Terence Joseph McGann Born 15 April 1843, in Whitemount, Kilnaboy, Co. Clare, was a senior surgeon in Princely state of Mysore, India.[1] He was senior surgeon with Government of Mysore from 1885 to 1896 and he later appointed as official doctor to Maharaja of Mysore and his family, the Darbar Surgeon from 1905 to 1906. He put efforts to improve the lives of native people, tried to prevent epidemics like cholera and impressed upon the Government about "the importance of improving village sanitation,....improving and conversing the water supply and promoting general cleanliness, by preventing the storage of manure in the streets and backyards of houses, the defilement of ground in and immediately around towns and villages would be a distinct gain, would improve the general health of people, diminish their liability to fevers, bovel complaints and cholera, and tend to check the spread of the last named disease on its occurrence amongst them".[2]

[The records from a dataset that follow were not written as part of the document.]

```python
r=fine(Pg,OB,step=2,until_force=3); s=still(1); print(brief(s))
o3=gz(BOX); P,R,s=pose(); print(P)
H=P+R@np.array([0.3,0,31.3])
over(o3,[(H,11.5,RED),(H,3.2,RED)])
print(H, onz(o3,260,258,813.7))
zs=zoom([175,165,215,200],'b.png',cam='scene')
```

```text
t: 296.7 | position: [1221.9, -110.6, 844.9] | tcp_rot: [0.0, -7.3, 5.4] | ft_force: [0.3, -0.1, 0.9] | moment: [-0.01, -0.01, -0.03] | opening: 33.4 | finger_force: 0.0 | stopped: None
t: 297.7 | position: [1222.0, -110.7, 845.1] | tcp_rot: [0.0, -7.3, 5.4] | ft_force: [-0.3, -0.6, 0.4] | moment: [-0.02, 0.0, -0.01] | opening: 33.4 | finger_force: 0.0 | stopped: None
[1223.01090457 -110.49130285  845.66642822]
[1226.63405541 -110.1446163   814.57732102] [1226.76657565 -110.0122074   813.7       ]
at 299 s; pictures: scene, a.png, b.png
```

McGann worked in Shimoga hospital maintained by Mysore Government and exclusively worked to control Malaria which was rampant in the area during 19th century.[3] He worked in Shimoga for more than three decades and retired in 1908, returned to United Kingdom, but again came back to Mysore and stayed there till his death on 22 November 1936.[3]

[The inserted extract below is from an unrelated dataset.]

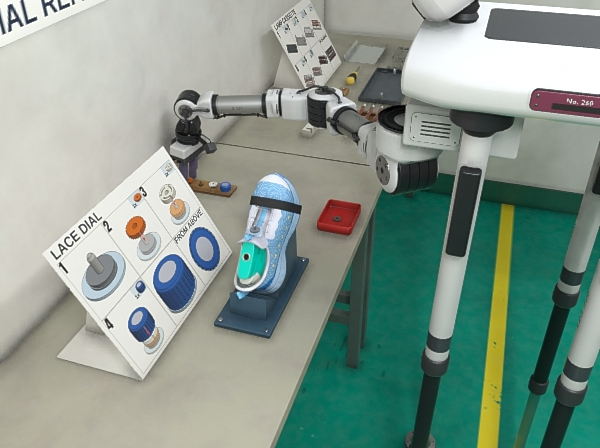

A Hospital in memory of McGann was constructed at Shimoga, (a part of Mysore State) during 1932-1935 and it is called McGANN Hospital, Shimoga.[4] The foundation stone for the hospital was laid by then Maharaja of Mysore, Krishna Raja Wadiyar IV on 16 January 1932.[5] The hospital was developed during later decades, by Government of Karnataka as a Government run hospital with good medical facilities and it is also attached to a Medical College during first decade of 21st Century (2007)[6] and managed by Government Departments.